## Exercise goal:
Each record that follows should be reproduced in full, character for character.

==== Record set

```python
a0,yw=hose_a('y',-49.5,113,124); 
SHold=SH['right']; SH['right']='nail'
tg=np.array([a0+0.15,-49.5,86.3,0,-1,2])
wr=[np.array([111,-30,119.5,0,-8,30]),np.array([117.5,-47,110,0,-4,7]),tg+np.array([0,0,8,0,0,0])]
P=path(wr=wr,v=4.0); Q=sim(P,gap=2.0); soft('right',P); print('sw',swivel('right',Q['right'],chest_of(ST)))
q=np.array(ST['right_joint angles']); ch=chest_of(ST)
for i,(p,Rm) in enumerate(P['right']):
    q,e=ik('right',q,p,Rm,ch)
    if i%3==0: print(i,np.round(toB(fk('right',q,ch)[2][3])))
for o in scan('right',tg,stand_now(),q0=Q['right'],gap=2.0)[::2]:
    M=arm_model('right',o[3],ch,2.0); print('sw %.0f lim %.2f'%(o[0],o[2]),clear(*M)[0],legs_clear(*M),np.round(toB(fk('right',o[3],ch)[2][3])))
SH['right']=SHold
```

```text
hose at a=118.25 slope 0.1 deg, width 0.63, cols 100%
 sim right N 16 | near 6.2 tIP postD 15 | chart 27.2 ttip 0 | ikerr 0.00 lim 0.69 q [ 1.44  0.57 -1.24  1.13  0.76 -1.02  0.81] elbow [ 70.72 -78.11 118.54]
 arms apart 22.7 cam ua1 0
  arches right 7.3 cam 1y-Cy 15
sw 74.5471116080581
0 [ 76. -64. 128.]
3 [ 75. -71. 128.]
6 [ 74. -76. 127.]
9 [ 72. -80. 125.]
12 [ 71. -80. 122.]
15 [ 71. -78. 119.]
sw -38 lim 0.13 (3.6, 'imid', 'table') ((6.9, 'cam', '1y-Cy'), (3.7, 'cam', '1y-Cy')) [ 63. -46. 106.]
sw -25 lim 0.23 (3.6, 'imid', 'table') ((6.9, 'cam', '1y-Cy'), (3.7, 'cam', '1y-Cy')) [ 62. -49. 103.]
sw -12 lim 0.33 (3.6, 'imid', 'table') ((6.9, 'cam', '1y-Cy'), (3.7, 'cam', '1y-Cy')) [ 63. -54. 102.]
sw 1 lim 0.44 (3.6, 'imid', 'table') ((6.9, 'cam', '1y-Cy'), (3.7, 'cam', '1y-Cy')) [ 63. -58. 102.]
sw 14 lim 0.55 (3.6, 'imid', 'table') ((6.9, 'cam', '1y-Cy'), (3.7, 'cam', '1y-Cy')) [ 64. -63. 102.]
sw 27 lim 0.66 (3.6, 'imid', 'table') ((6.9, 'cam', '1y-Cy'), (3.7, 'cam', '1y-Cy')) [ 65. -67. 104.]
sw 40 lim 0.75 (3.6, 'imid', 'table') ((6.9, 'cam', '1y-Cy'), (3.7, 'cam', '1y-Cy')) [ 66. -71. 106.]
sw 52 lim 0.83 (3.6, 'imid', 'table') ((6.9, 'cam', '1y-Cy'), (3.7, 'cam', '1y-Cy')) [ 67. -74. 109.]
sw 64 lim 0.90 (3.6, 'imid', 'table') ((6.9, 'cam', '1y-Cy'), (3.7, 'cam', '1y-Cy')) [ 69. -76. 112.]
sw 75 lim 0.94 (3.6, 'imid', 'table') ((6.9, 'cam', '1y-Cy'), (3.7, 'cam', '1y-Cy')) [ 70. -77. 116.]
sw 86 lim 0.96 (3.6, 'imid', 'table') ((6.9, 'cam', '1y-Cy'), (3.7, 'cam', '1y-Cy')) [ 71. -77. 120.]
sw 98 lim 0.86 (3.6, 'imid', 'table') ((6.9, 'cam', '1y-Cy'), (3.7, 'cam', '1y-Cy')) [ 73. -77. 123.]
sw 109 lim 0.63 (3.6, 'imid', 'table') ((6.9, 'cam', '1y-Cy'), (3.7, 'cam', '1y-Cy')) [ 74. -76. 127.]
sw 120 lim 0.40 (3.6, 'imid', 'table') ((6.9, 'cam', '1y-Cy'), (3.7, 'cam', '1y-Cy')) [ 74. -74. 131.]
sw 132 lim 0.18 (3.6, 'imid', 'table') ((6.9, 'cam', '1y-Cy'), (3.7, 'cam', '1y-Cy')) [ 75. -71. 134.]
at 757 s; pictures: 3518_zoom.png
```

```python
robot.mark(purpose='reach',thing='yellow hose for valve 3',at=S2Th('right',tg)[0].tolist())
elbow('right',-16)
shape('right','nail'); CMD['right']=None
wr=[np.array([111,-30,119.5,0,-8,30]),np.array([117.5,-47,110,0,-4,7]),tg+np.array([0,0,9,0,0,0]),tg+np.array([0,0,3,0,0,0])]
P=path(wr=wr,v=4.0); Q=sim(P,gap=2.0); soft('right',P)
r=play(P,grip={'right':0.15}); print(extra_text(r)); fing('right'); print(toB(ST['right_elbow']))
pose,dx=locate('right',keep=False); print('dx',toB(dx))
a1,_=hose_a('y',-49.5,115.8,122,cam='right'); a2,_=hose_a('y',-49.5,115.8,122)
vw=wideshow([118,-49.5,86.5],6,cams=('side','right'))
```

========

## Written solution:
```python
a0,yw=hose_a('y',-49.5,113,124); 
SHold=SH['right']; SH['right']='nail'
tg=np.array([a0+0.15,-49.5,86.3,0,-1,2])
wr=[np.array([111,-30,119.5,0,-8,30]),np.array([117.5,-47,110,0,-4,7]),tg+np.array([0,0,8,0,0,0])]
P=path(wr=wr,v=4.0); Q=sim(P,gap=2.0); soft('right',P); print('sw',swivel('right',Q['right'],chest_of(ST)))
q=np.array(ST['right_joint angles']); ch=chest_of(ST)
for i,(p,Rm) in enumerate(P['right']):
    q,e=ik('right',q,p,Rm,ch)
    if i%3==0: print(i,np.round(toB(fk('right',q,ch)[2][3])))
for o in scan('right',tg,stand_now(),q0=Q['right'],gap=2.0)[::2]:
    M=arm_model('right',o[3],ch,2.0); print('sw %.0f lim %.2f'%(o[0],o[2]),clear(*M)[0],legs_clear(*M),np.round(toB(fk('right',o[3],ch)[2][3])))
SH['right']=SHold
```

```text
hose at a=118.25 slope 0.1 deg, width 0.63, cols 100%
 sim right N 16 | near 6.2 tIP postD 15 | chart 27.2 ttip 0 | ikerr 0.00 lim 0.69 q [ 1.44  0.57 -1.24  1.13  0.76 -1.02  0.81] elbow [ 70.72 -78.11 118.54]
 arms apart 22.7 cam ua1 0
  arches right 7.3 cam 1y-Cy 15
sw 74.5471116080581
0 [ 76. -64. 128.]
3 [ 75. -71. 128.]
6 [ 74. -76. 127.]
9 [ 72. -80. 125.]
12 [ 71. -80. 122.]
15 [ 71. -78. 119.]
sw -38 lim 0.13 (3.6, 'imid', 'table') ((6.9, 'cam', '1y-Cy'), (3.7, 'cam', '1y-Cy')) [ 63. -46. 106.]
sw -25 lim 0.23 (3.6, 'imid', 'table') ((6.9, 'cam', '1y-Cy'), (3.7, 'cam', '1y-Cy')) [ 62. -49. 103.]
sw -12 lim 0.33 (3.6, 'imid', 'table') ((6.9, 'cam', '1y-Cy'), (3.7, 'cam', '1y-Cy')) [ 63. -54. 102.]
sw 1 lim 0.44 (3.6, 'imid', 'table') ((6.9, 'cam', '1y-Cy'), (3.7, 'cam', '1y-Cy')) [ 63. -58. 102.]
sw 14 lim 0.55 (3.6, 'imid', 'table') ((6.9, 'cam', '1y-Cy'), (3.7, 'cam', '1y-Cy')) [ 64. -63. 102.]
sw 27 lim 0.66 (3.6, 'imid', 'table') ((6.9, 'cam', '1y-Cy'), (3.7, 'cam', '1y-Cy')) [ 65. -67. 104.]
sw 40 lim 0.75 (3.6, 'imid', 'table') ((6.9, 'cam', '1y-Cy'), (3.7, 'cam', '1y-Cy')) [ 66. -71. 106.]
sw 52 lim 0.83 (3.6, 'imid', 'table') ((6.9, 'cam', '1y-Cy'), (3.7, 'cam', '1y-Cy')) [ 67. -74. 109.]
sw 64 lim 0.90 (3.6, 'imid', 'table') ((6.9, 'cam', '1y-Cy'), (3.7, 'cam', '1y-Cy')) [ 69. -76. 112.]
sw 75 lim 0.94 (3.6, 'imid', 'table') ((6.9, 'cam', '1y-Cy'), (3.7, 'cam', '1y-Cy')) [ 70. -77. 116.]
sw 86 lim 0.96 (3.6, 'imid', 'table') ((6.9, 'cam', '1y-Cy'), (3.7, 'cam', '1y-Cy')) [ 71. -77. 120.]
sw 98 lim 0.86 (3.6, 'imid', 'table') ((6.9, 'cam', '1y-Cy'), (3.7, 'cam', '1y-Cy')) [ 73. -77. 123.]
sw 109 lim 0.63 (3.6, 'imid', 'table') ((6.9, 'cam', '1y-Cy'), (3.7, 'cam', '1y-Cy')) [ 74. -76. 127.]
sw 120 lim 0.40 (3.6, 'imid', 'table') ((6.9, 'cam', '1y-Cy'), (3.7, 'cam', '1y-Cy')) [ 74. -74. 131.]
sw 132 lim 0.18 (3.6, 'imid', 'table') ((6.9, 'cam', '1y-Cy'), (3.7, 'cam', '1y-Cy')) [ 75. -71. 134.]
at 757 s; pictures: 3518_zoom.png
```

```python
robot.mark(purpose='reach',thing='yellow hose for valve 3',at=S2Th('right',tg)[0].tolist())
elbow('right',-16)
shape('right','nail'); CMD['right']=None
wr=[np.array([111,-30,119.5,0,-8,30]),np.array([117.5,-47,110,0,-4,7]),tg+np.array([0,0,9,0,0,0]),tg+np.array([0,0,3,0,0,0])]
P=path(wr=wr,v=4.0); Q=sim(P,gap=2.0); soft('right',P)
r=play(P,grip={'right':0.15}); print(extra_text(r)); fing('right'); print(toB(ST['right_elbow']))
pose,dx=locate('right',keep=False); print('dx',toB(dx))
a1,_=hose_a('y',-49.5,115.8,122,cam='right'); a2,_=hose_a('y',-49.5,115.8,122)
vw=wideshow([118,-49.5,86.5],6,cams=('side','right'))
```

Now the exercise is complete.